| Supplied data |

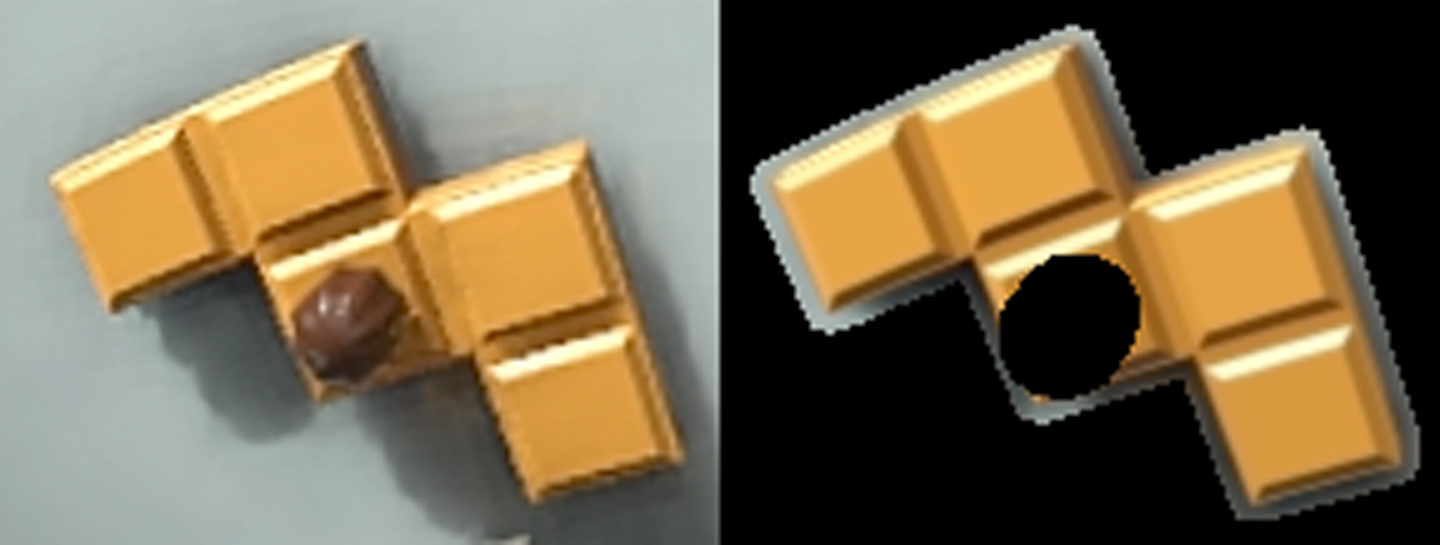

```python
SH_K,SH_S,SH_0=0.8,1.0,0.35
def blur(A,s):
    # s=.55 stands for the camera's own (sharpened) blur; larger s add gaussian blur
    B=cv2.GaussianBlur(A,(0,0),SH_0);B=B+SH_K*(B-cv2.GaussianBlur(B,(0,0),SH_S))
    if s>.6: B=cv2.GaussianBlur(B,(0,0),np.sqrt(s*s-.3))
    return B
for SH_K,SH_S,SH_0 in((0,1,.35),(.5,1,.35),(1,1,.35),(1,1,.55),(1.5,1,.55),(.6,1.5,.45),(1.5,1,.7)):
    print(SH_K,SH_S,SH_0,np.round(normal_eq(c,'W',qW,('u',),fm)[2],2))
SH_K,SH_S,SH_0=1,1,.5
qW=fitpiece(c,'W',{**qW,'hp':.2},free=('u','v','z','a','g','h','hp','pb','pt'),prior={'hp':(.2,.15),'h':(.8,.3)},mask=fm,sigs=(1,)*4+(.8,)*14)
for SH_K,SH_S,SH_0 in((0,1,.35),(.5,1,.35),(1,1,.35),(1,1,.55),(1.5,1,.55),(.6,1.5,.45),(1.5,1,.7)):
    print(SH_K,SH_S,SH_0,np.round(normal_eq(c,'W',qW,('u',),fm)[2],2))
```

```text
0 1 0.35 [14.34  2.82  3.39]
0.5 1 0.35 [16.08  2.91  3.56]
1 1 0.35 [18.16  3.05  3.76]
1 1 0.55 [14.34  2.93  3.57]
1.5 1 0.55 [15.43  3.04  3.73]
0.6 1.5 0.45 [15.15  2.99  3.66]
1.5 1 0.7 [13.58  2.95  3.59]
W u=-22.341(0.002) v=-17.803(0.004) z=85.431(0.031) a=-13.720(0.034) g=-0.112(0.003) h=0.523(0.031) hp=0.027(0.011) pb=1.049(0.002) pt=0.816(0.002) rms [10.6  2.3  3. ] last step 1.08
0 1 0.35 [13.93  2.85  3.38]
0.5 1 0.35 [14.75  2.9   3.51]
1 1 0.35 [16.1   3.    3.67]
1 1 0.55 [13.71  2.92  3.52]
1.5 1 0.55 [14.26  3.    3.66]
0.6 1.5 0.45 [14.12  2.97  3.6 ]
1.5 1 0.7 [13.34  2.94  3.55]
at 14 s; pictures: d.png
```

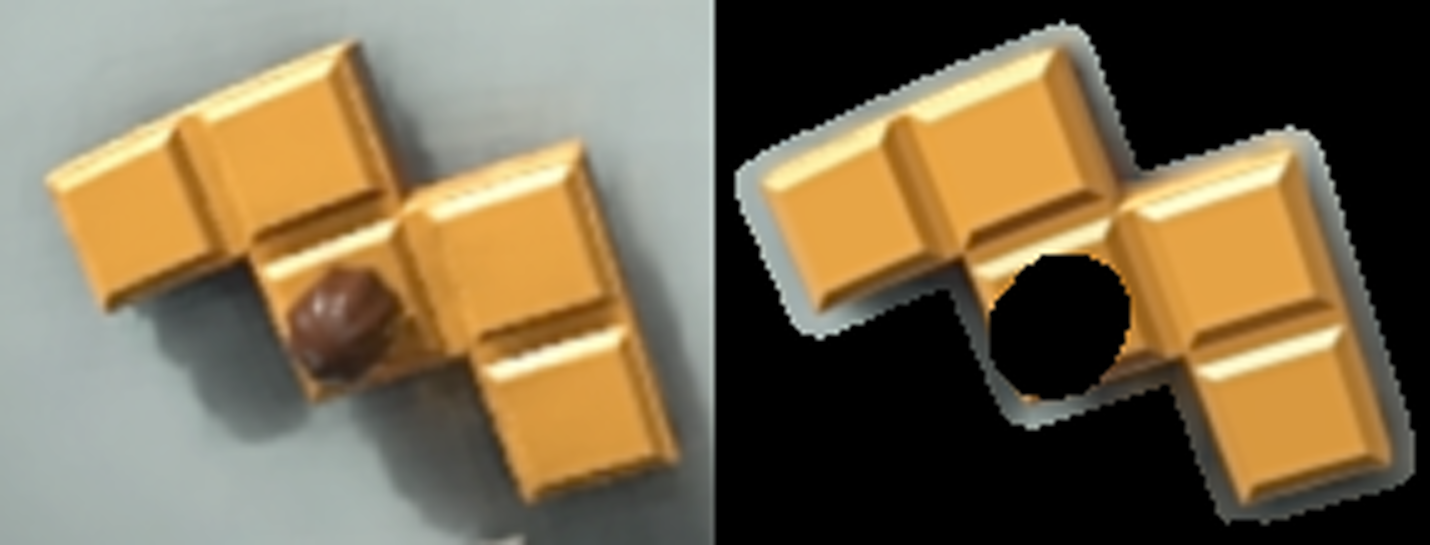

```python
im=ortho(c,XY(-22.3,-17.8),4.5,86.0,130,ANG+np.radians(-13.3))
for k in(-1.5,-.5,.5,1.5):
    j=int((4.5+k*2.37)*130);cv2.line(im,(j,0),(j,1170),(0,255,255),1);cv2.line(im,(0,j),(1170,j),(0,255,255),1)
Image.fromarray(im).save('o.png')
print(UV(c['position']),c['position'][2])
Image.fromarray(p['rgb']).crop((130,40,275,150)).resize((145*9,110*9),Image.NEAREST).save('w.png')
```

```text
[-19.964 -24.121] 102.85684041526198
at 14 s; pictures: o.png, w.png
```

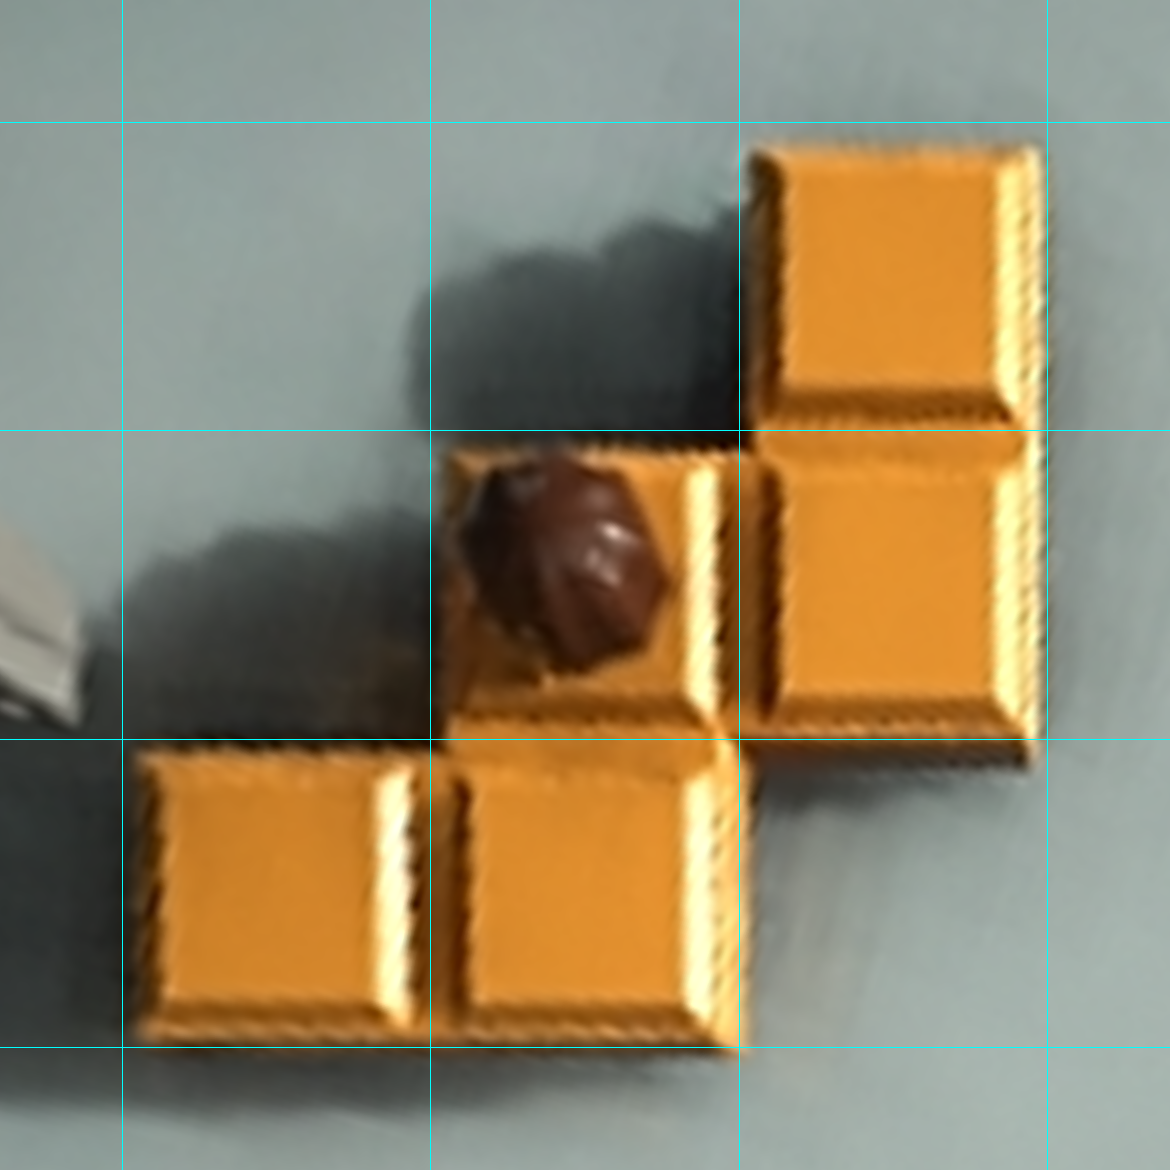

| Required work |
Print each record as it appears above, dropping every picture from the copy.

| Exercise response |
```python
SH_K,SH_S,SH_0=0.8,1.0,0.35
def blur(A,s):
    # s=.55 stands for the camera's own (sharpened) blur; larger s add gaussian blur
    B=cv2.GaussianBlur(A,(0,0),SH_0);B=B+SH_K*(B-cv2.GaussianBlur(B,(0,0),SH_S))
    if s>.6: B=cv2.GaussianBlur(B,(0,0),np.sqrt(s*s-.3))
    return B
for SH_K,SH_S,SH_0 in((0,1,.35),(.5,1,.35),(1,1,.35),(1,1,.55),(1.5,1,.55),(.6,1.5,.45),(1.5,1,.7)):
    print(SH_K,SH_S,SH_0,np.round(normal_eq(c,'W',qW,('u',),fm)[2],2))
SH_K,SH_S,SH_0=1,1,.5
qW=fitpiece(c,'W',{**qW,'hp':.2},free=('u','v','z','a','g','h','hp','pb','pt'),prior={'hp':(.2,.15),'h':(.8,.3)},mask=fm,sigs=(1,)*4+(.8,)*14)
for SH_K,SH_S,SH_0 in((0,1,.35),(.5,1,.35),(1,1,.35),(1,1,.55),(1.5,1,.55),(.6,1.5,.45),(1.5,1,.7)):
    print(SH_K,SH_S,SH_0,np.round(normal_eq(c,'W',qW,('u',),fm)[2],2))
```

```text
0 1 0.35 [14.34  2.82  3.39]
0.5 1 0.35 [16.08  2.91  3.56]
1 1 0.35 [18.16  3.05  3.76]
1 1 0.55 [14.34  2.93  3.57]
1.5 1 0.55 [15.43  3.04  3.73]
0.6 1.5 0.45 [15.15  2.99  3.66]
1.5 1 0.7 [13.58  2.95  3.59]
W u=-22.341(0.002) v=-17.803(0.004) z=85.431(0.031) a=-13.720(0.034) g=-0.112(0.003) h=0.523(0.031) hp=0.027(0.011) pb=1.049(0.002) pt=0.816(0.002) rms [10.6  2.3  3. ] last step 1.08
0 1 0.35 [13.93  2.85  3.38]
0.5 1 0.35 [14.75  2.9   3.51]
1 1 0.35 [16.1   3.    3.67]
1 1 0.55 [13.71  2.92  3.52]
1.5 1 0.55 [14.26  3.    3.66]
0.6 1.5 0.45 [14.12  2.97  3.6 ]
1.5 1 0.7 [13.34  2.94  3.55]
at 14 s; pictures: d.png
```


```python
im=ortho(c,XY(-22.3,-17.8),4.5,86.0,130,ANG+np.radians(-13.3))
for k in(-1.5,-.5,.5,1.5):
    j=int((4.5+k*2.37)*130);cv2.line(im,(j,0),(j,1170),(0,255,255),1);cv2.line(im,(0,j),(1170,j),(0,255,255),1)
Image.fromarray(im).save('o.png')
print(UV(c['position']),c['position'][2])
Image.fromarray(p['rgb']).crop((130,40,275,150)).resize((145*9,110*9),Image.NEAREST).save('w.png')
```

```text
[-19.964 -24.121] 102.85684041526198
at 14 s; pictures: o.png, w.png
```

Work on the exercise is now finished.